Rocky Boy Health Center Health and Wellness Director Jackie Houle encouraged attendees to schedule exams for cervical and breast cancers, which are much easier to fight when detected early.
Houle said the center has staff that can schedule people's exams and can be reached at 406-395-1655.
She said the state's Breast and Cervical Health Program can provide exams and services to lower-income people if they need it.
She also talked about the center's plans to put on an Elders' Health Fair in the near future and told people to be on the lookout for more information.
Diabetes Program Director Lisa Scheresky O'Neil talked about how taking care of oneself isn't just good for them, but for everyone around them.
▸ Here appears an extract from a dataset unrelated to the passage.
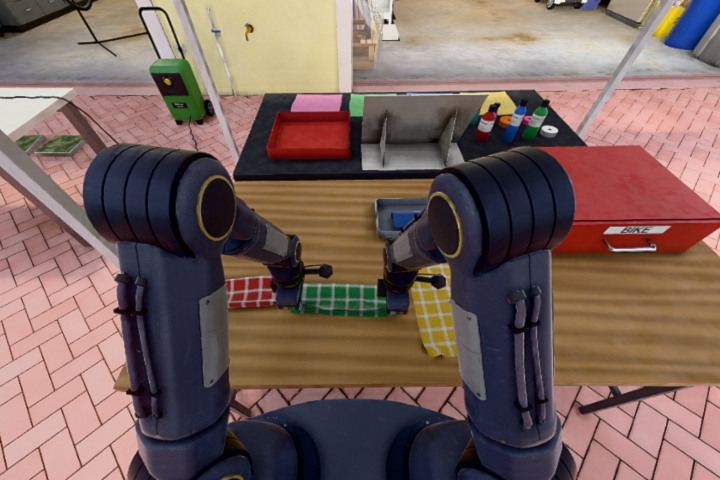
O'Neil said when people hurt themselves by not maintaining their health, it hurts the people around them that rely on them, and the people who care about them and want them to be around and healthy for as long as possible.
She said this is especially true for women, who are often the pillars of their family and caretakers of children.
Nurse Practitioner Tami Ralston also spoke about the importance of vitamins and holistic medicine, which she said should act as a companion to traditional pharmacological medicine, not a replacement.
Organizers for the combined event indicated that it seems to have been a successful partnership, with Stump saying Gaming Commissioner Rebekah Jarvey, who was the primary organizer of the fashion show, has been great to work with, and thanked the many people it took to make the event happen.
Before the event Jarvey, who Northern Winz General Manager Jazz Parker said is becoming more and more well-known in the fashion world herself, said she's happy to have been able to partner with the health fair and thanked them for their work.
She said she thinks showcasing the work of Native American artists is important and talked about her grandmother's beadwork, an art she said is becoming less and less common.
She said traditions like this need to be celebrated and protected, which is a motivator for her when it comes to events like this.
Parker thanked Jarvey and Stump for setting everything up and said he hopes for this to be an annual event.
Standing Rock gave thanks to all of them as well as the event's sponsors TANF, Billy RunningFisher with EagleChild Consulting, Stone Child College Extension, Rocky Boy Wellness Coalition, Tobacco Prevention, Diabetes Prevention and the Diabetes Program.
He also thanked Montana Cree for providing music, and veterans Chauncey Parker and John Gardipee for always providing color guard to events like this.
Jarvey said she thinks the event went really well over all, having stuck to its schedule and drawn in a crowd of around 200 people.
She said they were prepared for up to 300 but 200 was about what she expected, considering how many people are quarantined.
She said she was glad to be able to put on an event like this considering what the community is going through and she thanked Northern Winz for the accommodations to participants.
Jarvey said she thinks the partnership with the health fair was successful and she likes what they brought to the event.